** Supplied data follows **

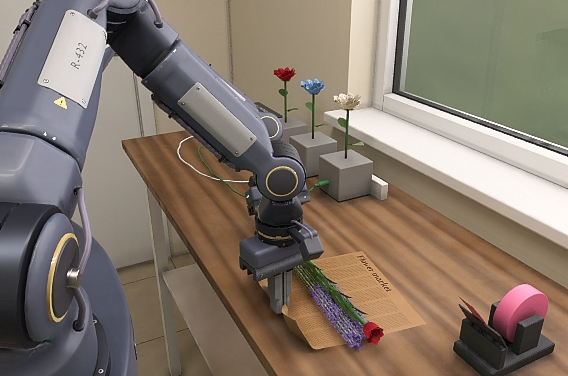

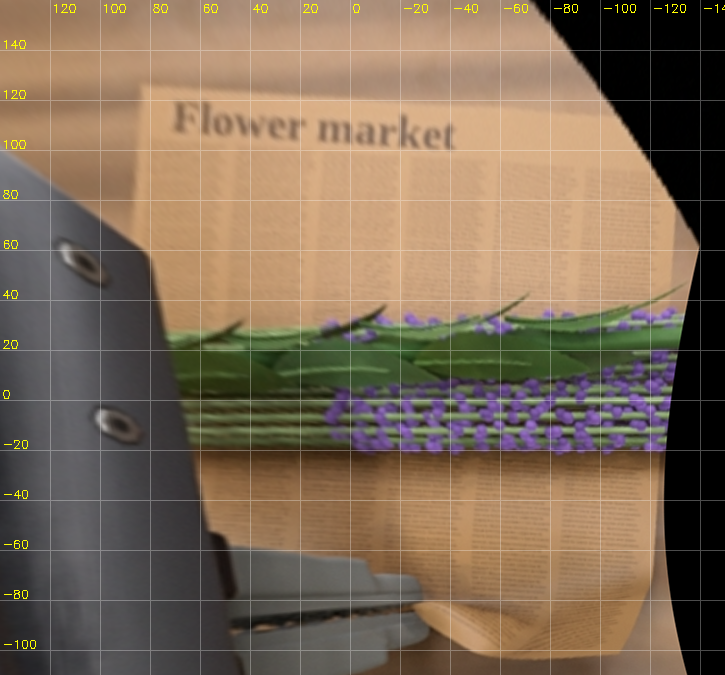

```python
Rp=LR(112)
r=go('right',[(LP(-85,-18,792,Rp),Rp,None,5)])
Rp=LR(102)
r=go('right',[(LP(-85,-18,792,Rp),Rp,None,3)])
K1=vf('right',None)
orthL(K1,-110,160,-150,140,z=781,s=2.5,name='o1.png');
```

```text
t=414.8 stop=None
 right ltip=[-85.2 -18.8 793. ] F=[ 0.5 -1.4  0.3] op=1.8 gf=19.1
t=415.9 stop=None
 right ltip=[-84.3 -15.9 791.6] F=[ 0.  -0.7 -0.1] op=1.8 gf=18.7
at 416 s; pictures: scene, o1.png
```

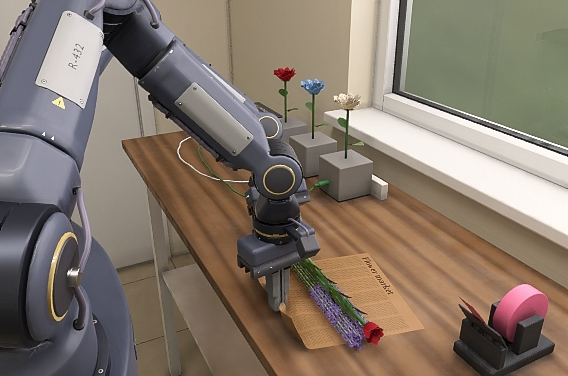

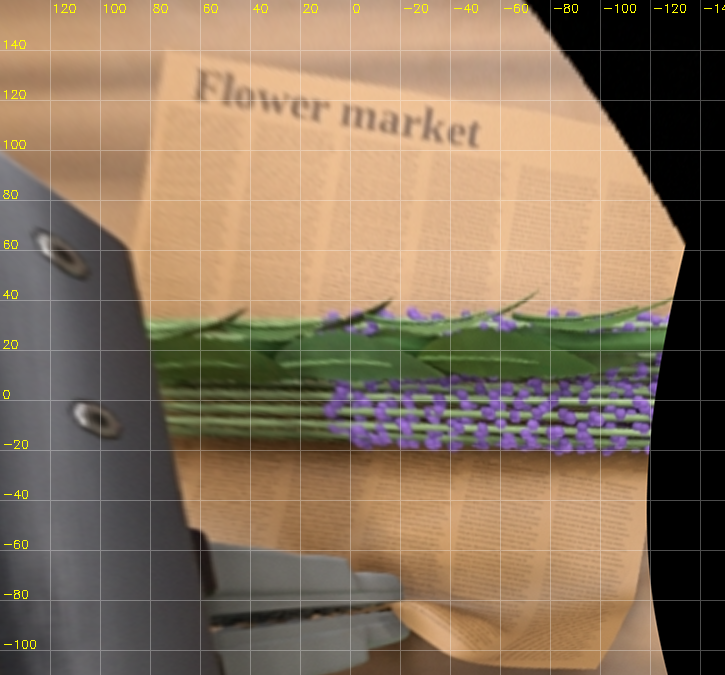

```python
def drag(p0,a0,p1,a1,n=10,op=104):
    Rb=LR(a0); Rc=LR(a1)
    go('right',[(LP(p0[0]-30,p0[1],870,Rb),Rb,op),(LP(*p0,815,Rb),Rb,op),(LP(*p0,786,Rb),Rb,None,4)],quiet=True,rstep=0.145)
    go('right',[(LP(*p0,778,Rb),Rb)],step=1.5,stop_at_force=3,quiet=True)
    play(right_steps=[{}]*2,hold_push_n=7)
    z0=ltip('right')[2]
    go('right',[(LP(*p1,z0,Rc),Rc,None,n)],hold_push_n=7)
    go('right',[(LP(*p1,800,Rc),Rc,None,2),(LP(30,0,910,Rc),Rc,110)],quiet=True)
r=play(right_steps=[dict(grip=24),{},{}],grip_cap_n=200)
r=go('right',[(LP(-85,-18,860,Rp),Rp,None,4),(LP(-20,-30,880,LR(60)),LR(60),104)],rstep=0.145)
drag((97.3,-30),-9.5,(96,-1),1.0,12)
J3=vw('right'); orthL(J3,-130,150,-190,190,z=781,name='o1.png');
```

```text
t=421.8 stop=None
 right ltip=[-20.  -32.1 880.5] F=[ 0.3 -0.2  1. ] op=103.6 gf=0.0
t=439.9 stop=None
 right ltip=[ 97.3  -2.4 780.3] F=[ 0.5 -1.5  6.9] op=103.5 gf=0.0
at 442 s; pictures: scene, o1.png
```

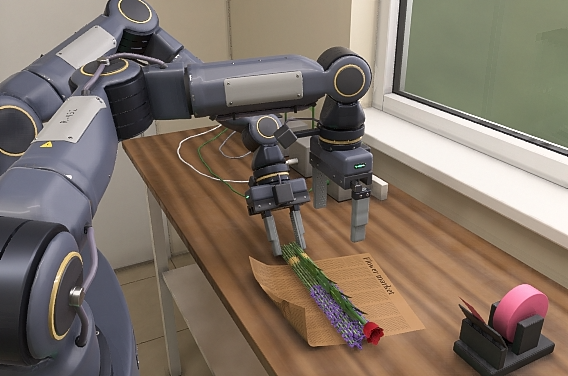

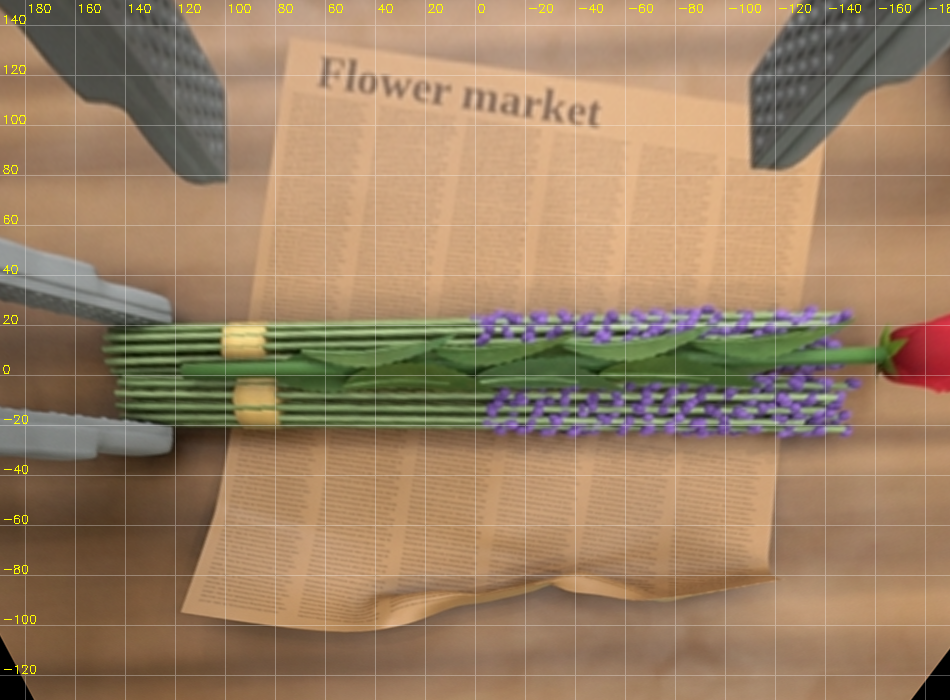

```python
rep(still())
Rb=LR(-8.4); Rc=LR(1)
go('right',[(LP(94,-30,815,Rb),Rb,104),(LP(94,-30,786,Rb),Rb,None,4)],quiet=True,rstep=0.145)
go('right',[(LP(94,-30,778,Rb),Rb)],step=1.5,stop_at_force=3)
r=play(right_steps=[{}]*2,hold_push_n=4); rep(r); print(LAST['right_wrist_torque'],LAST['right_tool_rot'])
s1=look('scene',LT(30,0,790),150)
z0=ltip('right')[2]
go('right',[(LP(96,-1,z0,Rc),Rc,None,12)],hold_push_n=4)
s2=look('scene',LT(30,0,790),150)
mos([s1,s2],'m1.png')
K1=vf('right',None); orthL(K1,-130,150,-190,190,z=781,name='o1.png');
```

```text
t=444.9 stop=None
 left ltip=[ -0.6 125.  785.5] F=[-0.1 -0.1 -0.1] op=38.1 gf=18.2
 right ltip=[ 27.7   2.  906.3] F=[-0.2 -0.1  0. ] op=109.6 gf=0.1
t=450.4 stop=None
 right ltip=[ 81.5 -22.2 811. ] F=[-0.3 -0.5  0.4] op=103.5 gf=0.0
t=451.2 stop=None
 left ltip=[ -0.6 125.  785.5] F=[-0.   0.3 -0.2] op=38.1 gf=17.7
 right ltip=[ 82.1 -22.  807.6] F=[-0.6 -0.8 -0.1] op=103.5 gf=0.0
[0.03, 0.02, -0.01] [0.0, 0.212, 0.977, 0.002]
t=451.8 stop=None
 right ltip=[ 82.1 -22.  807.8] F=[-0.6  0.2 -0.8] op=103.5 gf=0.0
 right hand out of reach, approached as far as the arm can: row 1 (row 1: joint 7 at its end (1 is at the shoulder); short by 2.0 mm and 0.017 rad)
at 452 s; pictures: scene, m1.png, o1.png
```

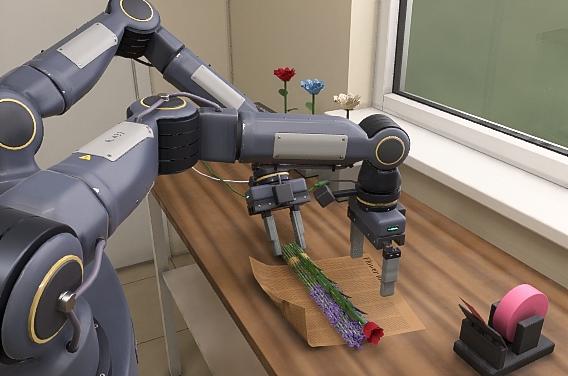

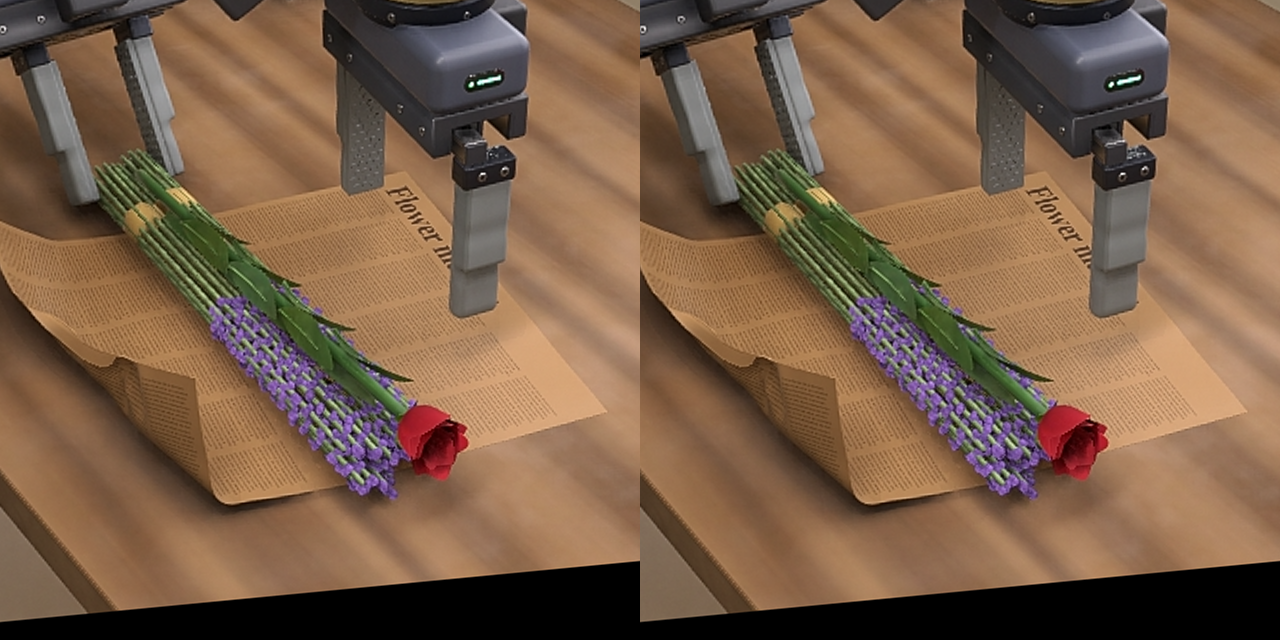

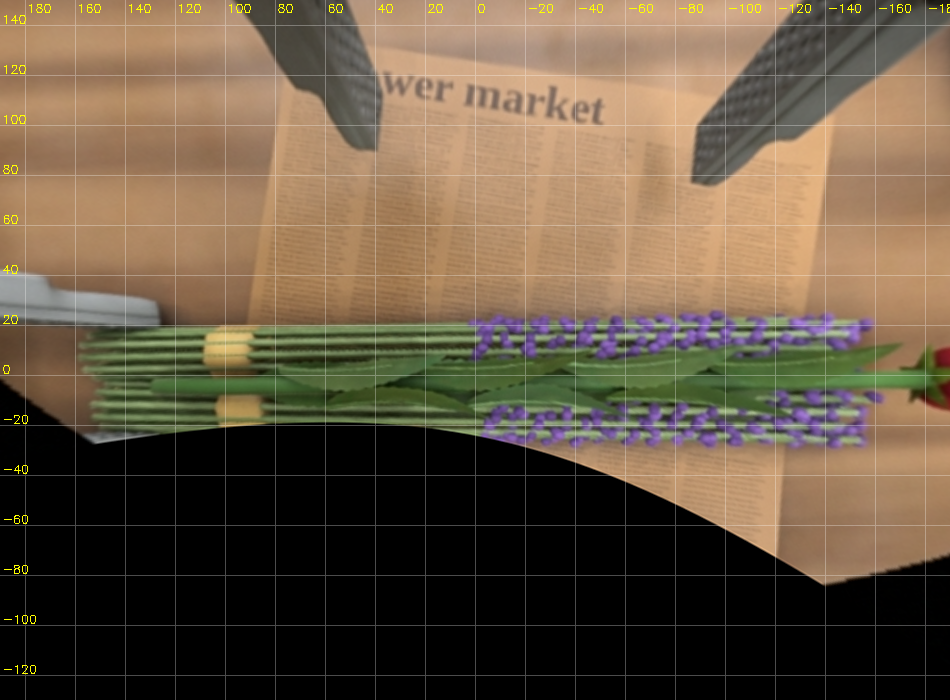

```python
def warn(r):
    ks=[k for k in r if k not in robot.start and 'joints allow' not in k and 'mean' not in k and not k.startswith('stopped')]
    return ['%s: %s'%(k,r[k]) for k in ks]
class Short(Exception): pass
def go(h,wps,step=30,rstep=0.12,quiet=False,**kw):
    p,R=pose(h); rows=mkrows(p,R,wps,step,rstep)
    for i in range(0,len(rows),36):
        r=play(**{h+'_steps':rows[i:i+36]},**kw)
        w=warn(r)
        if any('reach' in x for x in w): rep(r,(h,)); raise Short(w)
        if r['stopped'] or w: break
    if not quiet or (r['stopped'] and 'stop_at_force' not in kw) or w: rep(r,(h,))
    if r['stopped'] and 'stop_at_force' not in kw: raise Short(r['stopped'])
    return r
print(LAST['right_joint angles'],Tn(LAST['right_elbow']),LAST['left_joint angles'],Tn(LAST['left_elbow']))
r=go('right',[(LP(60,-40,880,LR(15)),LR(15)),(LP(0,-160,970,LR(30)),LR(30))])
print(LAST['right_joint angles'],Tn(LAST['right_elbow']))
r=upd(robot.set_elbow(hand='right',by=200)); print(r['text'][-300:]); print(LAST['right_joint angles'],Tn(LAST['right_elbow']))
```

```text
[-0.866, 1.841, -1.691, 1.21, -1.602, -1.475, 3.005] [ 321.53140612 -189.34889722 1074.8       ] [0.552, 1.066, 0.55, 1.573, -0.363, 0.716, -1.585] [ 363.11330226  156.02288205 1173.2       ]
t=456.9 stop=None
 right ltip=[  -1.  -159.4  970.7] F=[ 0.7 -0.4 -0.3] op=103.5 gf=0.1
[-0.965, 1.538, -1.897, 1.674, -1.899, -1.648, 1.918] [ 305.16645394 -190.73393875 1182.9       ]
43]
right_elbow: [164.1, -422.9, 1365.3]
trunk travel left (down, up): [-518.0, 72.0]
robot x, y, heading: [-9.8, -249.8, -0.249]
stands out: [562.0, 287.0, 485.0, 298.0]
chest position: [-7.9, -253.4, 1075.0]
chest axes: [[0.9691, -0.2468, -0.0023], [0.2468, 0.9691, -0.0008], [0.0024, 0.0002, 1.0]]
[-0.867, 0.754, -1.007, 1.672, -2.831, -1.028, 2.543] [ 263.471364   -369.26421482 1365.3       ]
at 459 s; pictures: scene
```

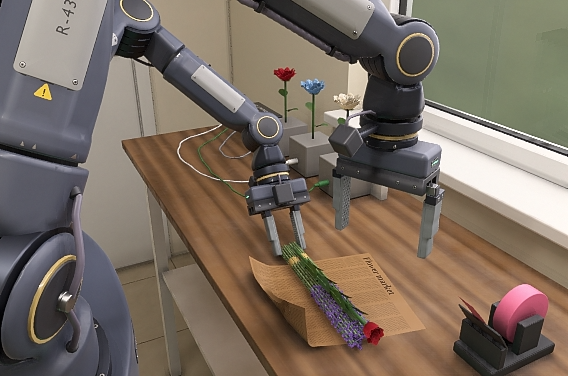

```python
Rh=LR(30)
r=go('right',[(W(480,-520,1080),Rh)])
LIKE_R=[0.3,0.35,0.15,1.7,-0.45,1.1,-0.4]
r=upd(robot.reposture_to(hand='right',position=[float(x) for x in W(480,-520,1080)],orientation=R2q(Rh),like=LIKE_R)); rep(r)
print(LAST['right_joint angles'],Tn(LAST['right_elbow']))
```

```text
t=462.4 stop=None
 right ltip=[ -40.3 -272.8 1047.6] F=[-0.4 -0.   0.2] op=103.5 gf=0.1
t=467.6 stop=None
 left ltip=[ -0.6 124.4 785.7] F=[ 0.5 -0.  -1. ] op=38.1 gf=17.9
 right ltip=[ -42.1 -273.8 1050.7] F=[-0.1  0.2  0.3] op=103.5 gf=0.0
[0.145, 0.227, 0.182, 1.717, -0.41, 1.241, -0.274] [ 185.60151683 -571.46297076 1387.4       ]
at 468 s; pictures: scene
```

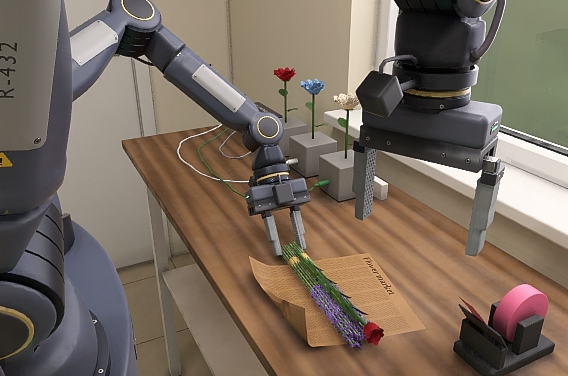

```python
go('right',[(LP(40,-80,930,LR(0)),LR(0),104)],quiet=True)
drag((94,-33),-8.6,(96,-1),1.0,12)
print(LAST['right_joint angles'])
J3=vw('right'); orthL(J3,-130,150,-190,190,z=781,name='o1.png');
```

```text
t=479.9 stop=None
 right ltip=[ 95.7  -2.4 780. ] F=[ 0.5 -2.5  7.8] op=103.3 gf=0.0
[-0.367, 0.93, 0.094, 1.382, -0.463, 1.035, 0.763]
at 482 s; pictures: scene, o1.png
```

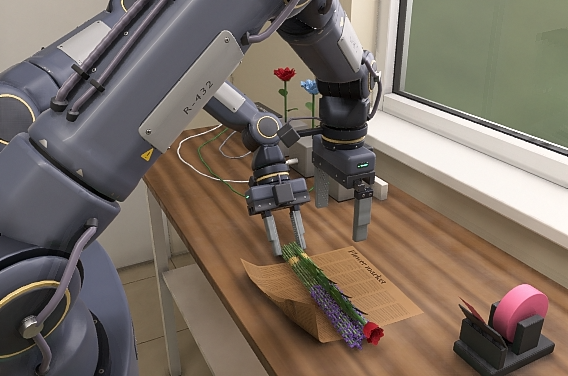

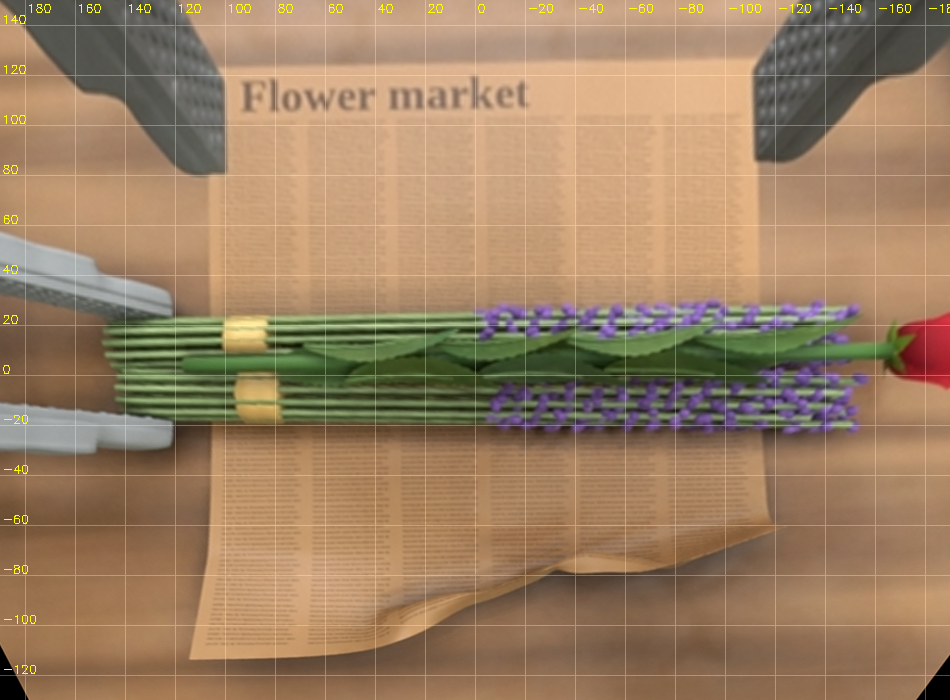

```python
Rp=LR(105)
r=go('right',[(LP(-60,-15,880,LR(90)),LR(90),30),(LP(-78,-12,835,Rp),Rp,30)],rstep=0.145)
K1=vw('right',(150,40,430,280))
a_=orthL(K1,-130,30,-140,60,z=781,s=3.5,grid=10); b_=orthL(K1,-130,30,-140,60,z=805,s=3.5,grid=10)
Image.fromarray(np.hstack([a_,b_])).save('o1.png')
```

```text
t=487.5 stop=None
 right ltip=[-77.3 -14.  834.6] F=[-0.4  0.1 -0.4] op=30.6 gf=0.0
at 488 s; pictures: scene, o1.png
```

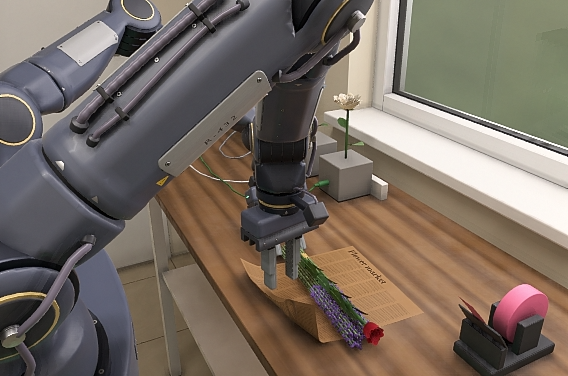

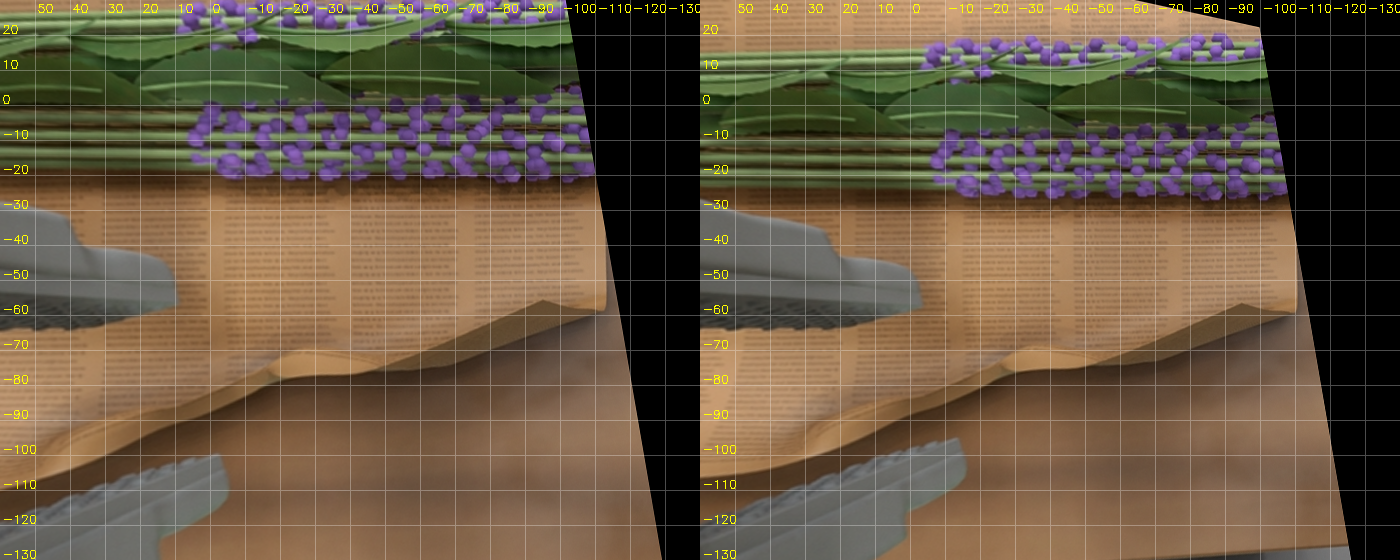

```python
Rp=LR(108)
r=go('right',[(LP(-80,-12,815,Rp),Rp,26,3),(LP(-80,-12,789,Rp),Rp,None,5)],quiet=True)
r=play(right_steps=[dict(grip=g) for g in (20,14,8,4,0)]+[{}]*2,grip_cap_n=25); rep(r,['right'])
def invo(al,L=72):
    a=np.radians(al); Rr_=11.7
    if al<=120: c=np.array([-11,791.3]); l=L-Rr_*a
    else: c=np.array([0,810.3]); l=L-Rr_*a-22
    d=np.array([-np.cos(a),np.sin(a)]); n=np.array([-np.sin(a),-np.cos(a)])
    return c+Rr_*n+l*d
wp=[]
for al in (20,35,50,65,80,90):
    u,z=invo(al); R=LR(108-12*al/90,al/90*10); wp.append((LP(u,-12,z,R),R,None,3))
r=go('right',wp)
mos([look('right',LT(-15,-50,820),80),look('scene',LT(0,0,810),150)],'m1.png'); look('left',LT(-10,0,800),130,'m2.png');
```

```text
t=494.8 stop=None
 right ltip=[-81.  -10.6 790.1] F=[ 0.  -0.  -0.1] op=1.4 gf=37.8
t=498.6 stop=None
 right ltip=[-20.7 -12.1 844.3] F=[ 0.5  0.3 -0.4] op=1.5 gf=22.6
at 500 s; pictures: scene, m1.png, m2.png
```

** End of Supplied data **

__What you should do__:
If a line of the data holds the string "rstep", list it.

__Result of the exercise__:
    go('right',[(LP(p0[0]-30,p0[1],870,Rb),Rb,op),(LP(*p0,815,Rb),Rb,op),(LP(*p0,786,Rb),Rb,None,4)],quiet=True,rstep=0.145)
r=go('right',[(LP(-85,-18,860,Rp),Rp,None,4),(LP(-20,-30,880,LR(60)),LR(60),104)],rstep=0.145)
go('right',[(LP(94,-30,815,Rb),Rb,104),(LP(94,-30,786,Rb),Rb,None,4)],quiet=True,rstep=0.145)
def go(h,wps,step=30,rstep=0.12,quiet=False,**kw):
    p,R=pose(h); rows=mkrows(p,R,wps,step,rstep)
r=go('right',[(LP(-60,-15,880,LR(90)),LR(90),30),(LP(-78,-12,835,Rp),Rp,30)],rstep=0.145)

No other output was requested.